Sender Health, Updates, and Recovery

The sender-backend dev baseline includes health snapshots, automatic update state, watchdog recovery, token refresh reporting, and device-side alerting. These checks help distinguish a stopped container, a stale image, an expired token, and a broken network path.

Health endpoints

From the Raspberry Shake, the sender backend listens on port 5001:

curl http://localhost:5001/health/network
curl http://localhost:5001/health/time
curl http://localhost:5001/health/resources
curl http://localhost:5001/health/sender-state
curl http://localhost:5001/health/metrics

/health/sender-state reports persisted operational state when available, including token refresh, update, watchdog, disk-alert, and remote-tunnel state. /health/metrics reports request counters, alert outcomes, and health trend history.

Update behavior

The host updater uses SENDER_BUNDLE_TAG (latest by default) and resolves image tags to digests before recreating the sender containers. A published image tag alone does not prove that a device has updated. Confirm the device’s update-state file and running container/image digest after the update cycle.

Existing devices may need the one-time bootstrap command:

bash <(curl -fsSL "https://raw.githubusercontent.com/UPRI-earthquake/sender-backend/dev/update.sh")
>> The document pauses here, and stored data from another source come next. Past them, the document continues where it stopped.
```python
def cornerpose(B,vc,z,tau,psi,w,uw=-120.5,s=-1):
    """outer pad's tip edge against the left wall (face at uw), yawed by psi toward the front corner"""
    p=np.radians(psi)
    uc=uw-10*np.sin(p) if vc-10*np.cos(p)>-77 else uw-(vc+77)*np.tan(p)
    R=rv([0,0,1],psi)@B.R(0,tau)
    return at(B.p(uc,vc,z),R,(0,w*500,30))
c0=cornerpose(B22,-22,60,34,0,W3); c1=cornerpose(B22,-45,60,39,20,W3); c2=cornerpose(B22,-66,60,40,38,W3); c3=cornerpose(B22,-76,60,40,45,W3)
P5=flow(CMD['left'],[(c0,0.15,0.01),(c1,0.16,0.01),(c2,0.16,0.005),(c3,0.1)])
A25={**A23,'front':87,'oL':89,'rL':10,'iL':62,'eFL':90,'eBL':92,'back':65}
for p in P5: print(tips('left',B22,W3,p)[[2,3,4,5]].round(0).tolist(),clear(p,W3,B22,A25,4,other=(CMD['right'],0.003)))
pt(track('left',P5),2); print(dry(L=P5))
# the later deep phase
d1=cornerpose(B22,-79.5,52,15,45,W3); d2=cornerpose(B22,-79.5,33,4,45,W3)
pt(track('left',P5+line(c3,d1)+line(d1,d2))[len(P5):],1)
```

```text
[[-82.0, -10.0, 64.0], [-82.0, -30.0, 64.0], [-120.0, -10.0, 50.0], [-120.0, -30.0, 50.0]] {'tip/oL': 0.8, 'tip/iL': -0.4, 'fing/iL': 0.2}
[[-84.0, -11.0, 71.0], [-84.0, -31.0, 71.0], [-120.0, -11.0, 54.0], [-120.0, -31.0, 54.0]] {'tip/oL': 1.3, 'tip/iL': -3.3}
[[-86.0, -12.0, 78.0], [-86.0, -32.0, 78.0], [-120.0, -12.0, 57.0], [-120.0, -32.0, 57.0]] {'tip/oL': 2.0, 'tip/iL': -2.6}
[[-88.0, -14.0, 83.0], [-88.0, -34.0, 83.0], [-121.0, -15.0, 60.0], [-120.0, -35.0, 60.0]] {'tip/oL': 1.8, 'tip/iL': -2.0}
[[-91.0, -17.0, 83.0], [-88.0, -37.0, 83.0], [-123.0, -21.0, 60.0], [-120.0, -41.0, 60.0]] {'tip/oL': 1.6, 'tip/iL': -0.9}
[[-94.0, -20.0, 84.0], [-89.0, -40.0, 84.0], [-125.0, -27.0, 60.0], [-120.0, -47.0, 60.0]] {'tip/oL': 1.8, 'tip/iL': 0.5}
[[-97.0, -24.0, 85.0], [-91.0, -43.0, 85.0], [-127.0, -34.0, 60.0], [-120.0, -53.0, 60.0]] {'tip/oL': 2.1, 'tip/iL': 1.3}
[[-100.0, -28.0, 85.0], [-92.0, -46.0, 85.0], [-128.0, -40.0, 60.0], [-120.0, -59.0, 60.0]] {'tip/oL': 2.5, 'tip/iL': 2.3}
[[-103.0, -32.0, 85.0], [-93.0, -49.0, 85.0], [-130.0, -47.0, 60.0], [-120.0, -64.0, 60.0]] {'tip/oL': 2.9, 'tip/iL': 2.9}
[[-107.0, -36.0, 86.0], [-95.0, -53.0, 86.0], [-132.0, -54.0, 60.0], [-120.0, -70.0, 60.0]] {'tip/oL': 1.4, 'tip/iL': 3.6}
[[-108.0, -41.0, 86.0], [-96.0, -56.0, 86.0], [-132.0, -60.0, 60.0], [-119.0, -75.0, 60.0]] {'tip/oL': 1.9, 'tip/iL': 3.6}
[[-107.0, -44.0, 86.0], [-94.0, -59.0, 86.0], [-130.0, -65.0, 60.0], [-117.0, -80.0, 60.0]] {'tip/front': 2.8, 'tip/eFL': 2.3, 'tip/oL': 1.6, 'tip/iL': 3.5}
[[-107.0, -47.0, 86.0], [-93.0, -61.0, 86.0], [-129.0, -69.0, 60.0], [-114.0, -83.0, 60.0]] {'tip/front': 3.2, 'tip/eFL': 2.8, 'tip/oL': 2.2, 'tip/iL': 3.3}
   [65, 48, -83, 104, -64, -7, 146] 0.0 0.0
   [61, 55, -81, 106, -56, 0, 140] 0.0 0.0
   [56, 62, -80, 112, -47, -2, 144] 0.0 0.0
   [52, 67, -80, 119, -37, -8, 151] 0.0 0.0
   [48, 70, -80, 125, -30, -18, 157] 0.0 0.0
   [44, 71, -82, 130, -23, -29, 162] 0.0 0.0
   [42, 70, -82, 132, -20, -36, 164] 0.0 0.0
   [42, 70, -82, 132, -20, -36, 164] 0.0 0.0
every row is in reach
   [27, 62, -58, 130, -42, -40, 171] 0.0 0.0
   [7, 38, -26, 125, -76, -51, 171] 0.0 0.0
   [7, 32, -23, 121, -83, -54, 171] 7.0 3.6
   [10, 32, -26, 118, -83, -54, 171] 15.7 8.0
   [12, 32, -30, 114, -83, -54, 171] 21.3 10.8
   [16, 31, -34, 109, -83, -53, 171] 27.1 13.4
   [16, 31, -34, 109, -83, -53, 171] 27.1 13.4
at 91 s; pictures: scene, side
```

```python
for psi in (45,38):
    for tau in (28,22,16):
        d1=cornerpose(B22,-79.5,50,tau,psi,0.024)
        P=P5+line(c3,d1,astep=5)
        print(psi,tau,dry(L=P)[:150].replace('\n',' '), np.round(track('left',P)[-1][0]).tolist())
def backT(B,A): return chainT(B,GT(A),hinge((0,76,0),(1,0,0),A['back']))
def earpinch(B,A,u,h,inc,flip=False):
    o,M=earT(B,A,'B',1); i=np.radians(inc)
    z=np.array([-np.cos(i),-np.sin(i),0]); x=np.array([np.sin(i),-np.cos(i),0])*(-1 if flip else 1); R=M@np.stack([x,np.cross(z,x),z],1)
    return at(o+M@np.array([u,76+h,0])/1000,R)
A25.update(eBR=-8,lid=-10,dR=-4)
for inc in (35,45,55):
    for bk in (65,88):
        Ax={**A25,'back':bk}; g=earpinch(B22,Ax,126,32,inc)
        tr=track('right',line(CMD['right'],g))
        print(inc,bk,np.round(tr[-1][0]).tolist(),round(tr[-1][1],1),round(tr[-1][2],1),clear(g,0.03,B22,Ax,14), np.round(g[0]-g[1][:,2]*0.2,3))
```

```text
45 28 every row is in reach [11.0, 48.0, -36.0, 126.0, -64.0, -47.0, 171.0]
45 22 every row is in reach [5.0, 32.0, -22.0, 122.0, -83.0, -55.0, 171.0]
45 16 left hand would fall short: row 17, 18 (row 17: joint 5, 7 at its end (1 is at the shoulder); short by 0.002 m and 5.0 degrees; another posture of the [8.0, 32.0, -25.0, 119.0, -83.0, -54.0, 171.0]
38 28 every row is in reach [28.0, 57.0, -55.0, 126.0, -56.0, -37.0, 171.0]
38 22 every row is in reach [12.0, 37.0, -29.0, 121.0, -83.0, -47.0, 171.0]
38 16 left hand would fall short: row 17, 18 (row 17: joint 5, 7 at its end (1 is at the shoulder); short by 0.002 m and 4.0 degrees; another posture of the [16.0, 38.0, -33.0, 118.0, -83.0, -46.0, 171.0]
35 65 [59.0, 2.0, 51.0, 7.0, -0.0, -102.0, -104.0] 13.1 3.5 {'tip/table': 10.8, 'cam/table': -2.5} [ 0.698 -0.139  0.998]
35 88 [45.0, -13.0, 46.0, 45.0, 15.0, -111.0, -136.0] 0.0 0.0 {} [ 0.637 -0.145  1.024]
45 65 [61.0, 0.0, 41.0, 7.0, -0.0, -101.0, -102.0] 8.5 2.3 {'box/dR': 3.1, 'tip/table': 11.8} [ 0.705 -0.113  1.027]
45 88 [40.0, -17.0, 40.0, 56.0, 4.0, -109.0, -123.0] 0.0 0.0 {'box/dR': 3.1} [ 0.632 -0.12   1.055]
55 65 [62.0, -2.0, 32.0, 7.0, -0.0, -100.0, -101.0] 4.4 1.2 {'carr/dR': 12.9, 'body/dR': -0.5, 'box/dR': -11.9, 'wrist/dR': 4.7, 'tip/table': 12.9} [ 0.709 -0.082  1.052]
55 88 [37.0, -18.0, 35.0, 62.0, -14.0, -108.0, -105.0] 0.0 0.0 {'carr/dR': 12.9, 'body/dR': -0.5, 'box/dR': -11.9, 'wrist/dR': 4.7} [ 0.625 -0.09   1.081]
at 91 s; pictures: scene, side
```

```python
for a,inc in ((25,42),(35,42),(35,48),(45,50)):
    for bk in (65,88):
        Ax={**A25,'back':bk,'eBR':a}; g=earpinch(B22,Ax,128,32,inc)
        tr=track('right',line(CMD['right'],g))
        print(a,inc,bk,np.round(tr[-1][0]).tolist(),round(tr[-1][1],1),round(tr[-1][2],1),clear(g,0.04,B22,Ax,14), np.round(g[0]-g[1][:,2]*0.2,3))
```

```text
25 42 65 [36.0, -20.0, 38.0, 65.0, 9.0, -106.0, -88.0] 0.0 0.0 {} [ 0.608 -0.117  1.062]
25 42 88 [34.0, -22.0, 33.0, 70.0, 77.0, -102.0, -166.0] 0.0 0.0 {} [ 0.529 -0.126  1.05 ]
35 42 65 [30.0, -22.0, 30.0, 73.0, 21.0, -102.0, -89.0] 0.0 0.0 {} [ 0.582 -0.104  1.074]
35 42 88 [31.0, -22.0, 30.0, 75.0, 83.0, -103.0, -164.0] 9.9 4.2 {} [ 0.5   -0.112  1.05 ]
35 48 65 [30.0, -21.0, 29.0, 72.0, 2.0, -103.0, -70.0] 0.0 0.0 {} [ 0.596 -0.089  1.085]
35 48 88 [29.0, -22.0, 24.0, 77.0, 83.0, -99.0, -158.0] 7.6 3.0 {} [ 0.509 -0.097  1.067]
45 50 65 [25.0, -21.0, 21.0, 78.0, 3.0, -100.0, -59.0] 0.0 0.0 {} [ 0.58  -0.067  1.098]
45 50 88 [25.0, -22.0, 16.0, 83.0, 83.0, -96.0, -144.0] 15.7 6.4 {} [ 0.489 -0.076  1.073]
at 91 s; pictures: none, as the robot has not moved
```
Normal operator commands remain available through sender-backend UPDATE_STACK and the installed update timer. Backend and frontend images should use the same bundle version when publishing a release.

Watchdog and alerts

sender-backend INSTALL_SERVICE installs the daily sender-backend-update.timer and periodic sender-stack-watchdog.timer. The watchdog checks container state and can restart stopped services. Sender alerts cover disk pressure, token refresh outcomes, and watchdog actions; they are sent to the restricted backend alert endpoint and are intended for administrators.

Recovery guidance

  1. Check docker ps -a and the health endpoints.

  2. Check sender-backend REMOTE_TUNNEL_STATUS if remote access is involved.

  3. Inspect /var/lib/upri-sender/update-state.json for the last update result.

  4. If the first update cycle only refreshed host scripts, allow the next cycle to run or perform the documented second-cycle recovery before reinstalling.

  5. Reinstall only when the service state or local files cannot be recovered; preserve device identity and link information where possible.

Do not report a station as updated merely because GHCR contains a new latest image.